It takes audacity — and hubris — to compare JPMorgan to the China Communist party. But chief executive Jamie Dimon may have had a point, despite his later expressions of regret for joking his bank would “last longer”. How do they stack up?
One is a preppy Wall Street bank with quarter of a million employees, headed by the same man — Dimon — for 16 years. The other is a 95m-strong institution led by a man eight-plus years into his reign. The first is rooted in lenders set up two centuries ago. The second is celebrating its 100th birthday.
Both are popular. Nearly 220,000 applicants battled it out for 3,000 places on the bank’s summer intern programs this year; globally it received 2.8m application for jobs requiring experience. The CCP, which has grown membership by a fifth in the decade to 2019, received 19m applications for membership in 2019.
JPMorgan wins on diversity; women make up more than half of the workforce, although they take up just 28 per cent of the very top roles. Less than half the staff are white. The CCP remains a largely homogenous grouping of dyed-in-the-wool (and frequently hair) party men. Just over a quarter are women. Barely a handful of them hold any of the top 130 slots.
There is divergence in other areas. JPMorgan is putting more emphasis on skills rather than academic certificates; in 2019 more than three-quarters of jobs in the US requiring experience did not require a degree. But mortar boards have graced the heads of half of the CCP’s members.

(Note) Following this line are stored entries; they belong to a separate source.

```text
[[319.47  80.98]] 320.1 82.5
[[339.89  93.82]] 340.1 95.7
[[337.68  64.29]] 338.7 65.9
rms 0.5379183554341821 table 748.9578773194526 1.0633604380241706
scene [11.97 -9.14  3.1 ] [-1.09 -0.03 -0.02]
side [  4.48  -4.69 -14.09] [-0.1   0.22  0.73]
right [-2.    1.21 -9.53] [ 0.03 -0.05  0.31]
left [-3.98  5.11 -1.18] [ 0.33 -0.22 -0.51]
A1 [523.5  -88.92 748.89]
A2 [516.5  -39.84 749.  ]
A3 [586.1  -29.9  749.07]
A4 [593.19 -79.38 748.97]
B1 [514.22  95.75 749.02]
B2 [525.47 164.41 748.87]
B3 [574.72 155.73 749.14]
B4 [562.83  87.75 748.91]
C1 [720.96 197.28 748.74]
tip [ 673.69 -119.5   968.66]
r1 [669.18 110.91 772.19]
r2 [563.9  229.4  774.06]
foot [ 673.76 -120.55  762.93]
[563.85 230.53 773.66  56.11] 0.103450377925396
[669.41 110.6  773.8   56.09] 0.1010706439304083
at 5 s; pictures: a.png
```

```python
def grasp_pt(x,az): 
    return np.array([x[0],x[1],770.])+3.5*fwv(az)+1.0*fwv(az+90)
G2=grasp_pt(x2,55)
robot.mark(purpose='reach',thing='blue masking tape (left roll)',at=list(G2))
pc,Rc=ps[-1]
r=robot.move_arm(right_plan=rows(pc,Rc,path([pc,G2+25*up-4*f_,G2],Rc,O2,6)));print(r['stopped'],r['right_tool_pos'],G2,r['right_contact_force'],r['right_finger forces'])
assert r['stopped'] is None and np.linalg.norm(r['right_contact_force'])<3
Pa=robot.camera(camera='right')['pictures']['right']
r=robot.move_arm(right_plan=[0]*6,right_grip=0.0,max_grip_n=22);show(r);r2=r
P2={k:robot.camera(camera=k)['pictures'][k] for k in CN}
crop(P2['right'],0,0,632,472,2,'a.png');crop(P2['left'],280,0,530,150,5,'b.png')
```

The universal bank has its hands on some of the levers of power and money. JPMorgan has a market capitalisation just shy of $500bn and Dimon happily and publicly shares his opinion on matters of national importance like immigration and health. “Government is increasingly dysfunctional, leading to a number of policies that simply don’t work,” he informed shareholders last year. He also shared views on China and “autocratic and authoritative leadership”.
But none of that amounts to two beans beside the Party. China’s stock market lies predominantly in state hands; stakes in financial institutions alone are worth multiples of JPMorgan. It rules over a $16tn economy, of which a quarter is generated by state-owned enterprises, and holds sway over 1.4bn people. Its scientific and technological prowess has left the Pentagon gobsmacked. One thing is for sure. JPMorgan’s future in China has taken a backwards step after Dimon’s quip.